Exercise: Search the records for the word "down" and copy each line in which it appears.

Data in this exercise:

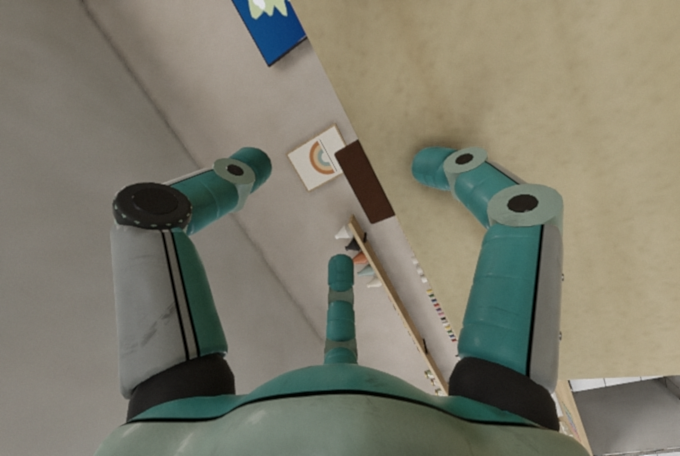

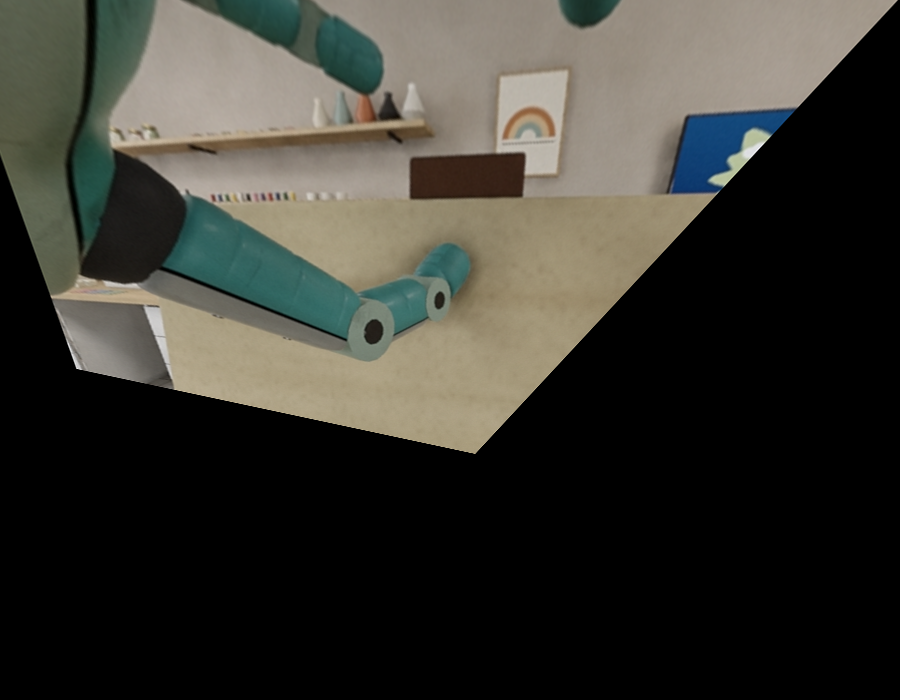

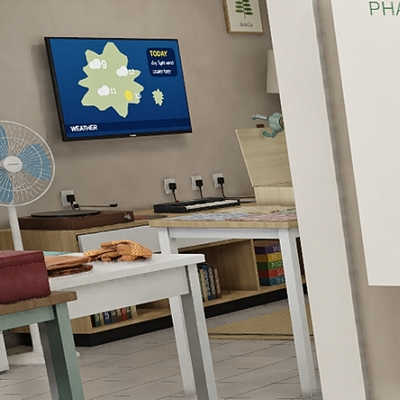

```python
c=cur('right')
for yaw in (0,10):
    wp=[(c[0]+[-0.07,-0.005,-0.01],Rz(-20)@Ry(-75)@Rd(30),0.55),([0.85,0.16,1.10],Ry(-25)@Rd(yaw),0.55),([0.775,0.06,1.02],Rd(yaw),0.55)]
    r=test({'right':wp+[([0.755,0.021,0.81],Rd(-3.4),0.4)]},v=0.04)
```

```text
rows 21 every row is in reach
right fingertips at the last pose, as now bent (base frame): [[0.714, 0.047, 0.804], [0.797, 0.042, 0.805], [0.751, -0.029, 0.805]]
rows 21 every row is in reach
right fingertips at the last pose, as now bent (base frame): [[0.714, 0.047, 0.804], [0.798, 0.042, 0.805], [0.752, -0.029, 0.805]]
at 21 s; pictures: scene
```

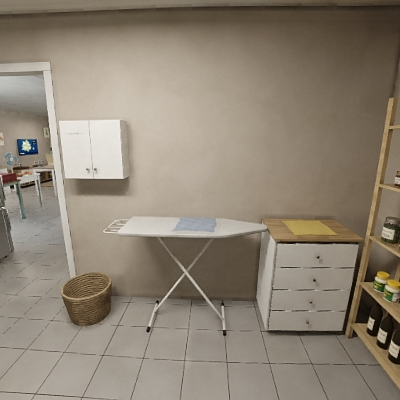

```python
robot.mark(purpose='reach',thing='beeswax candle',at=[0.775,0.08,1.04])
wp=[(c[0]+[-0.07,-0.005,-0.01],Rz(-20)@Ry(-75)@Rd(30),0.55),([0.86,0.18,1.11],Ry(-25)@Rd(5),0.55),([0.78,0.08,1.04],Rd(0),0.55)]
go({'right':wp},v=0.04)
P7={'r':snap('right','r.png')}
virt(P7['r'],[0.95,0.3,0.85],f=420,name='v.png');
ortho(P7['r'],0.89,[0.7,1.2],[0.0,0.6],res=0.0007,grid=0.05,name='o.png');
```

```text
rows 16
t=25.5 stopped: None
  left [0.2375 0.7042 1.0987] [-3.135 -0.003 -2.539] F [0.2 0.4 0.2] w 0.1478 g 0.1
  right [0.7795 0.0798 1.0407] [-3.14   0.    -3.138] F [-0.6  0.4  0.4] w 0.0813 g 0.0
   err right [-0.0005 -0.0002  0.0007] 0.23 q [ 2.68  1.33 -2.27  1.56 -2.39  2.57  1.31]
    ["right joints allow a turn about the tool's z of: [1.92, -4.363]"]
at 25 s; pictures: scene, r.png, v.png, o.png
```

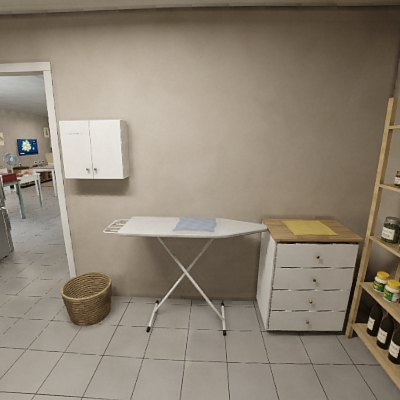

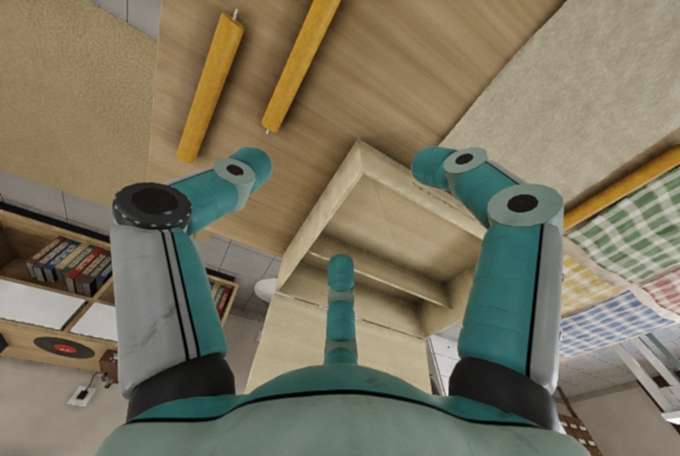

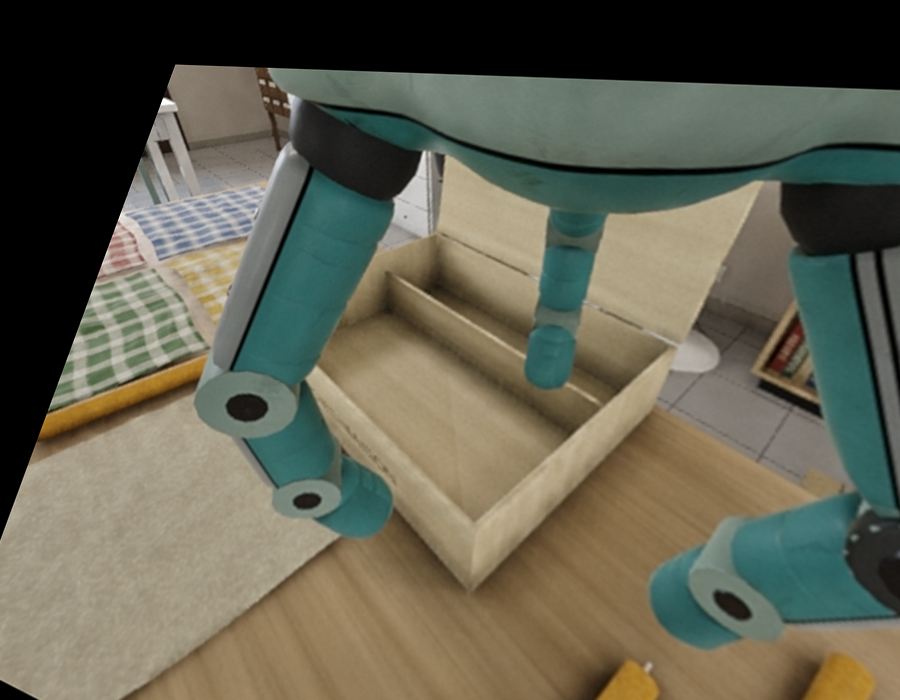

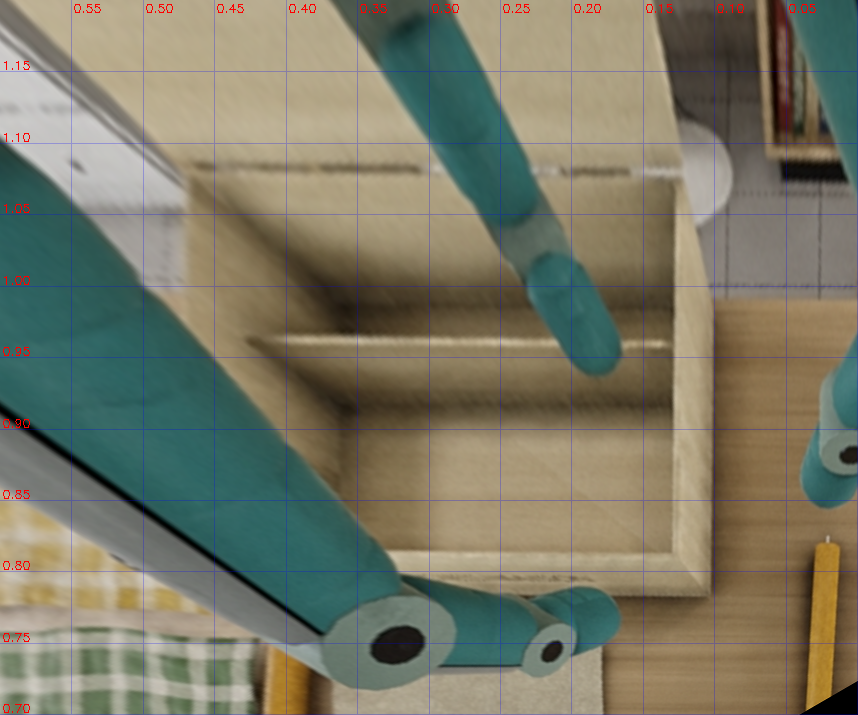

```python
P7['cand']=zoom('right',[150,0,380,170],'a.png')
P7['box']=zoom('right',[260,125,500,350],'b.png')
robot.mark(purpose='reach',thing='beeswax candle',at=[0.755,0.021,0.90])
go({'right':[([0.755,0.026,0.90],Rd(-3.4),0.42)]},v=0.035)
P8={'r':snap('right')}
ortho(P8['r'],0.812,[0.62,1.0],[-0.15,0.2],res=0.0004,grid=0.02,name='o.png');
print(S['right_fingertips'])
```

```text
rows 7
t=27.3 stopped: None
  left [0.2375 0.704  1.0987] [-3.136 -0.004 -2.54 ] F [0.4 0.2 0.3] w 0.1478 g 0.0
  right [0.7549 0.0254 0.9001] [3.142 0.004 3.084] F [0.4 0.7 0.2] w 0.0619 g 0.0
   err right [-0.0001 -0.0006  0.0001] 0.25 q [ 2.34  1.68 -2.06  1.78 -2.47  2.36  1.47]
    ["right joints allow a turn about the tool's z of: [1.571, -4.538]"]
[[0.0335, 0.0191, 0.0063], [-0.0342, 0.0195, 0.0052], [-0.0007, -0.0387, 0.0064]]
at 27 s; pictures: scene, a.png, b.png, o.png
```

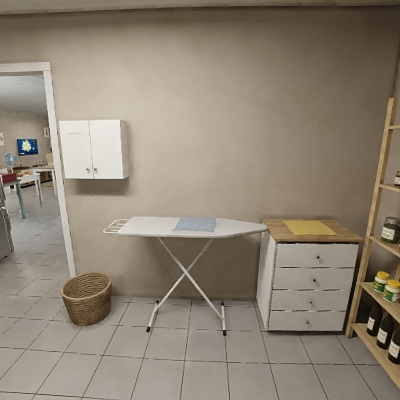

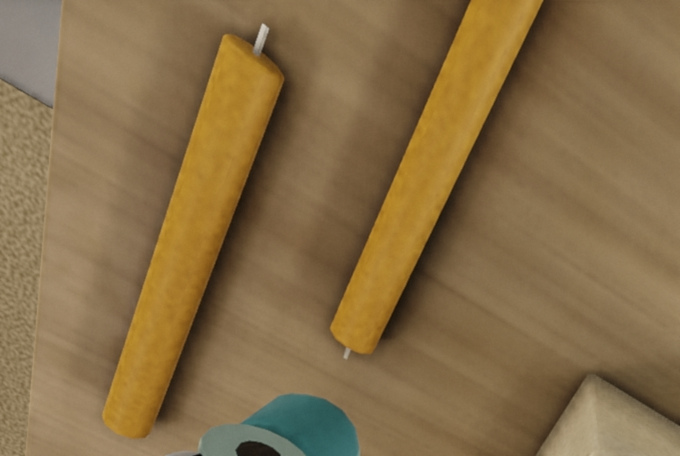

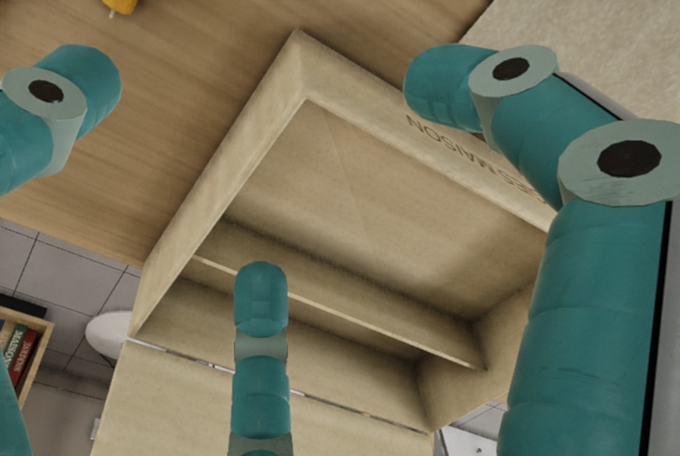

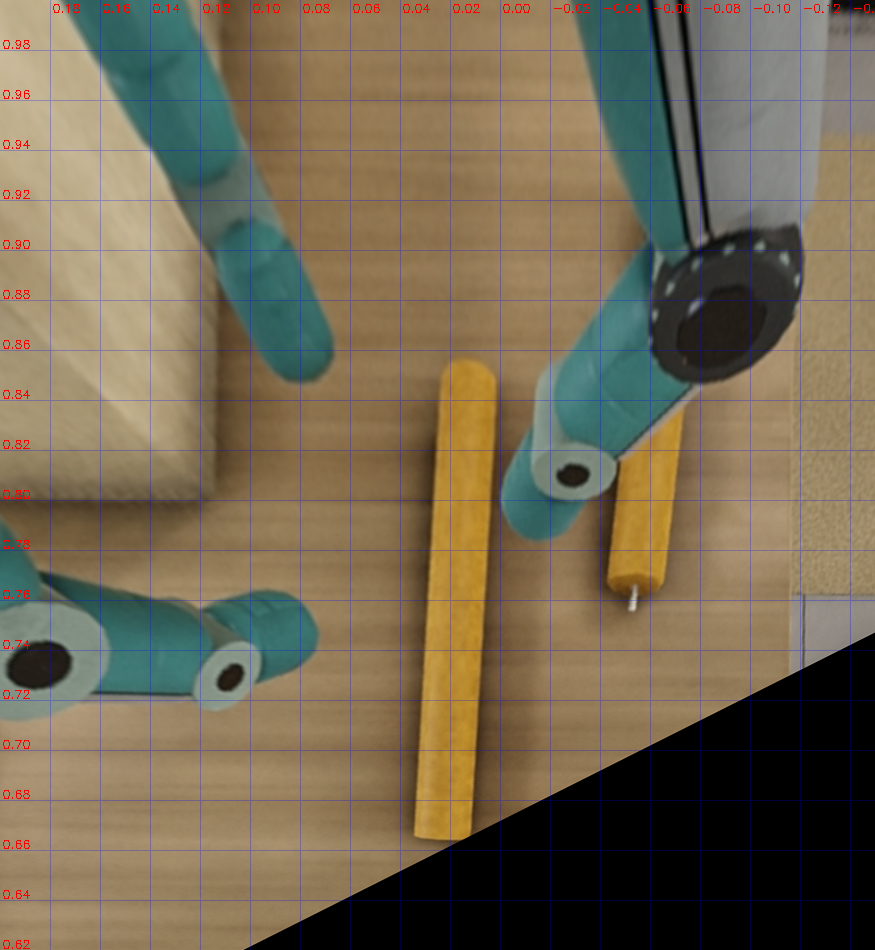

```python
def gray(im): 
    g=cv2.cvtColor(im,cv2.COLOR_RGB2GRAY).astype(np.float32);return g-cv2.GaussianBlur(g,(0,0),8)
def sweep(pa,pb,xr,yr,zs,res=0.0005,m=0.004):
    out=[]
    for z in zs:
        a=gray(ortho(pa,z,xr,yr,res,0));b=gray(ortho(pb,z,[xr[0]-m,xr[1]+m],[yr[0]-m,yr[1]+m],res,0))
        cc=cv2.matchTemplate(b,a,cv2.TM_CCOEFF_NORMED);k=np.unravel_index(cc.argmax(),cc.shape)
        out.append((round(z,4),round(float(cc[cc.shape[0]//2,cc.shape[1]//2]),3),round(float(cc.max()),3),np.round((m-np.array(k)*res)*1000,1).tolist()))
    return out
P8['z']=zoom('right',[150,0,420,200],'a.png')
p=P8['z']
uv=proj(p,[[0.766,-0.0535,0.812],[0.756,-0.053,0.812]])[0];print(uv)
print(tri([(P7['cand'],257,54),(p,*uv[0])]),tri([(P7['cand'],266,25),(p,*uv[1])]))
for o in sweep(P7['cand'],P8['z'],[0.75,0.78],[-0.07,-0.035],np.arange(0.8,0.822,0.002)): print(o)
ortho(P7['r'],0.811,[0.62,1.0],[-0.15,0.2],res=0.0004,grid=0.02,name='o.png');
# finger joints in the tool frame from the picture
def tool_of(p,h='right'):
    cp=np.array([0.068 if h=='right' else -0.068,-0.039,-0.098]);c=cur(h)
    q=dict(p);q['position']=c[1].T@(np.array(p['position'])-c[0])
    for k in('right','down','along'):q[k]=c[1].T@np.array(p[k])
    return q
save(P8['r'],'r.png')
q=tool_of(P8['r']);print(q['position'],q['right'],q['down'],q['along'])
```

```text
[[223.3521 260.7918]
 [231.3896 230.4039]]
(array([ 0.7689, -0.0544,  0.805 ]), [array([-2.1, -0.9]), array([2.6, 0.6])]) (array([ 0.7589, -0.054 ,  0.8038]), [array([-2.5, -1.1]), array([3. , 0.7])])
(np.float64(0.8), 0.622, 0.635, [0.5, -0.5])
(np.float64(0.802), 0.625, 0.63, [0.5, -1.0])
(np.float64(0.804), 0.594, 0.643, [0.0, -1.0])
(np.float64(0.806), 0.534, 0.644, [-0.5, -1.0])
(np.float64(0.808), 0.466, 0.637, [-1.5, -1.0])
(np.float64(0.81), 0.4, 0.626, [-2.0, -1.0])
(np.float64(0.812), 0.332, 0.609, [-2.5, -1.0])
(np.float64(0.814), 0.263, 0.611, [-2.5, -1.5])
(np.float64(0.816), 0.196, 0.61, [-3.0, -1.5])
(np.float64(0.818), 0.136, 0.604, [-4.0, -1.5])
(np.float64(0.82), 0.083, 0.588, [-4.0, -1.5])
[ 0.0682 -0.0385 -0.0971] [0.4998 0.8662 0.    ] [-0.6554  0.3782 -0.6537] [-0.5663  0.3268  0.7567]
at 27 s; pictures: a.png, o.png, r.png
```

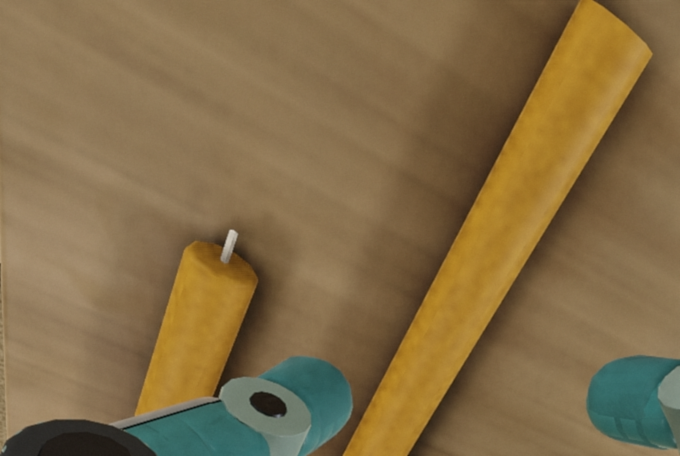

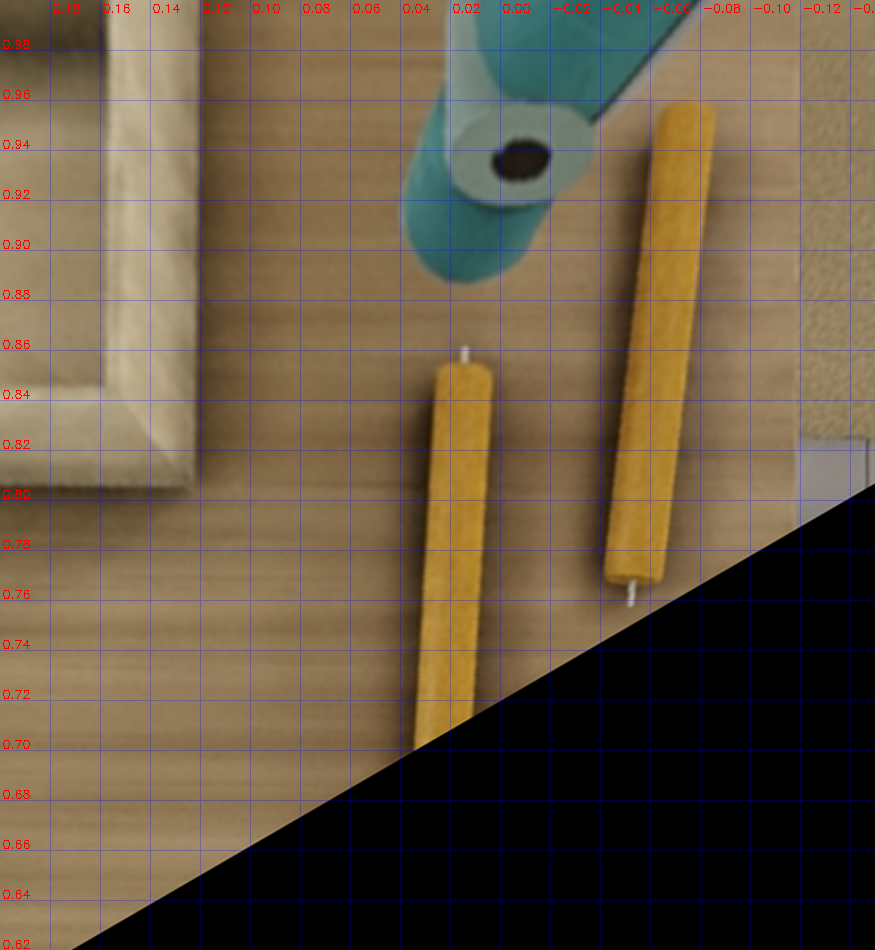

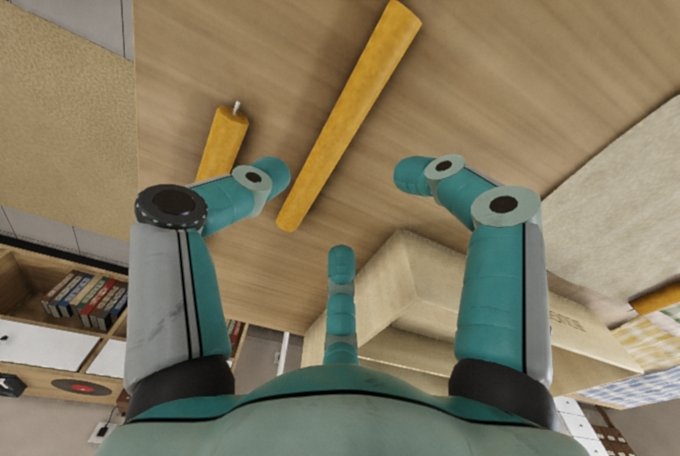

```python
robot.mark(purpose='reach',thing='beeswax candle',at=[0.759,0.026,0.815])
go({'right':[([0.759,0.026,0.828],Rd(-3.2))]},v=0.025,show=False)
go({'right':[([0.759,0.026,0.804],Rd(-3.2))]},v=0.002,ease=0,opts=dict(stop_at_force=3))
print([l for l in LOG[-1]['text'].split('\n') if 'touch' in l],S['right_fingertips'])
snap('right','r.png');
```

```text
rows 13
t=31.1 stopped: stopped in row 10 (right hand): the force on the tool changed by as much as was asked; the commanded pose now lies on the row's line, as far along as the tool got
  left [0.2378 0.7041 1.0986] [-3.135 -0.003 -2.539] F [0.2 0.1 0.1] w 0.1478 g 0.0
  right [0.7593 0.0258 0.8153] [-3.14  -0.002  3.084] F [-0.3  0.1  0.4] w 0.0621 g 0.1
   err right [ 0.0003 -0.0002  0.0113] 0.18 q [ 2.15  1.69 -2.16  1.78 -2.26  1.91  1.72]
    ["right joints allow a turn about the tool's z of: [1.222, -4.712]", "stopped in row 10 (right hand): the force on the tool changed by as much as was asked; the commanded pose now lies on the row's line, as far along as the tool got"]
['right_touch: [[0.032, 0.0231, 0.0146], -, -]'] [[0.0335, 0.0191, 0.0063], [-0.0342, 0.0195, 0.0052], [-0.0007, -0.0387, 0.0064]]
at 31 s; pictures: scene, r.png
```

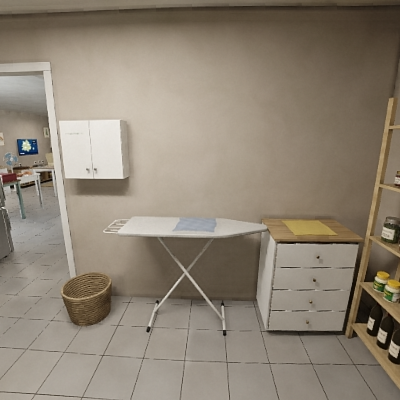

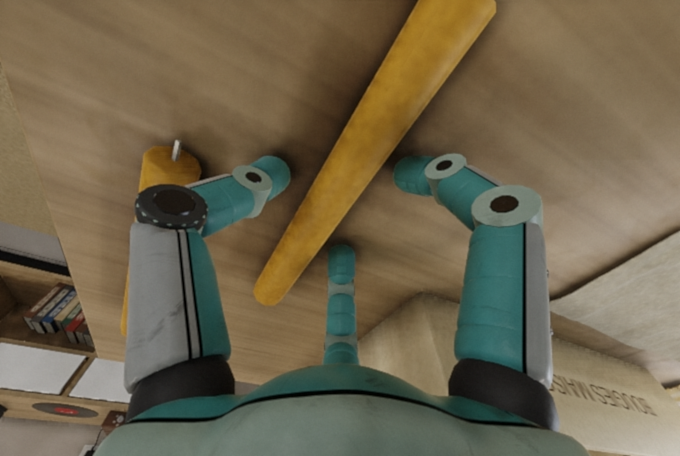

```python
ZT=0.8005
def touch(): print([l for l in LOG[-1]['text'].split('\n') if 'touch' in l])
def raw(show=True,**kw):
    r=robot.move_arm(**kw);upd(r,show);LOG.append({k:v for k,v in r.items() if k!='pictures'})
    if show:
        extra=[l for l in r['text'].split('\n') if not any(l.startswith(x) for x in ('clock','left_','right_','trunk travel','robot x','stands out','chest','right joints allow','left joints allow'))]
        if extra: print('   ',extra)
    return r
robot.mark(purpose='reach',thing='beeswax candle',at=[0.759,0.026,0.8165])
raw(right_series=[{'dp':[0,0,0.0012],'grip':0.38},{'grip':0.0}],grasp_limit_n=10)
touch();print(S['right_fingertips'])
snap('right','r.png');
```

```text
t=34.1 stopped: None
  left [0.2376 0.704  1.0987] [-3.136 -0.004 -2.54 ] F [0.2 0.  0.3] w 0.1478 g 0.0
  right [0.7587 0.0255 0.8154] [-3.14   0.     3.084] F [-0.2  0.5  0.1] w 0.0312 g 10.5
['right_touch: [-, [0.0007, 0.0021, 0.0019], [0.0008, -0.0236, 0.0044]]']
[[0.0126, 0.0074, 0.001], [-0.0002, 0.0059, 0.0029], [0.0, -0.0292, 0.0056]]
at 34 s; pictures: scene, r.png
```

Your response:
    for k in('right','down','along'):q[k]=c[1].T@np.array(p[k])
q=tool_of(P8['r']);print(q['position'],q['right'],q['down'],q['along'])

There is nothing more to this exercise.